Author: Bhaskar Roy/TNN
Publication: The Times of India
Date: October 7, 2004
The insider's account is always
considered the most authentic. Czech writer Milan Kundera's fiction offers
deep insights into the totalitarian communist regime that rifled his homeland.
Closer home, former CPM deputy leader
in the Lok Sabha Amal Datta's book on Lenin offers viewpoints of the Communist
icon that have left the Left circles embarrassed. Datta unambiguously sees
Lenin as having unleashed state terror after the Russian Revolution.
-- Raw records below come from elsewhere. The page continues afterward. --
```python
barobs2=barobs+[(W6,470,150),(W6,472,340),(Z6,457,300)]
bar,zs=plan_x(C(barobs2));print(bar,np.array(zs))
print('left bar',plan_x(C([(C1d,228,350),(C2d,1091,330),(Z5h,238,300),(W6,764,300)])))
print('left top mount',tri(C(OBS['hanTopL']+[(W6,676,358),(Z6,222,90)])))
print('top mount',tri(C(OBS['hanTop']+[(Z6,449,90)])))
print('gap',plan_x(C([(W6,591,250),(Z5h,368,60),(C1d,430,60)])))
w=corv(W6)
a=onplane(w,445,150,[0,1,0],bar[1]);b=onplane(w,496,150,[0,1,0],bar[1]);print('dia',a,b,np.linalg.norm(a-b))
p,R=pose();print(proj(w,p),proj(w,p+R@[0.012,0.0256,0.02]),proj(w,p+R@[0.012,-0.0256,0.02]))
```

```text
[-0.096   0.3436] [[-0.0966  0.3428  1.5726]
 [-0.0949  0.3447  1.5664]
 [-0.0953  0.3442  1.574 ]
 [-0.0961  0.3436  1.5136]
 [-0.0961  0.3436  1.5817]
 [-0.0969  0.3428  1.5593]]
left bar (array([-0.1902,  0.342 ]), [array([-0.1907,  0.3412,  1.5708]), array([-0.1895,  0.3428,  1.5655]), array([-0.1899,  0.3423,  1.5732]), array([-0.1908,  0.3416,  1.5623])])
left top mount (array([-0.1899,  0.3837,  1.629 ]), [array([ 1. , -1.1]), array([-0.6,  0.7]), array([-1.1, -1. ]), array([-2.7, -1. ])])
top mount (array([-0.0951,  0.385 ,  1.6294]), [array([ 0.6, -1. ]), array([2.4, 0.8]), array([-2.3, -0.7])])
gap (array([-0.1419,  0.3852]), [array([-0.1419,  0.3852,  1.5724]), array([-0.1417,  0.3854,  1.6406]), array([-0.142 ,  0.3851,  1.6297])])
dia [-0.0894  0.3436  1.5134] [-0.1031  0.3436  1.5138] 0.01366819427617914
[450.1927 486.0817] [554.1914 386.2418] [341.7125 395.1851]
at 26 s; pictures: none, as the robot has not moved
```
Indeed
in 'Lenin, Revolution, State and Terror', Datta has sought to demolish
Lenin's iconic status, terming him as the "father of domestic Russian terrorism,
cruel and merciless".
Seeking to dispel the notion that
Gulag exile and appalling purges were associated with Stalin alone, Datta
says in chapter 12, "But it was really Lenin who had initiated the concentration
camps, mass terror, torture and execution which were allowed to stand above
the state." He quotes Lenin urging the party to resort to terror: "We must
encourage energetic action and largescale terror against the counter-revolutionaries
especially in Petrograd as decisive example." The demonised image of the
Russian leader that comes through the 256-page book expectedly has been
rebuffed by the communists. Dismissing Datta as incapable of assessing
Lenin, CPI leader D Raja said, "He has no understanding of India, how can
he comment on Lenin and the Soviet situation soon after the revolution?"
Though Datta snapped ties with the CPM a few years ago, the fact that he
had held an important position in the party and is Jyoti Basu's nephew
has caused acute uneasiness in the Left circles.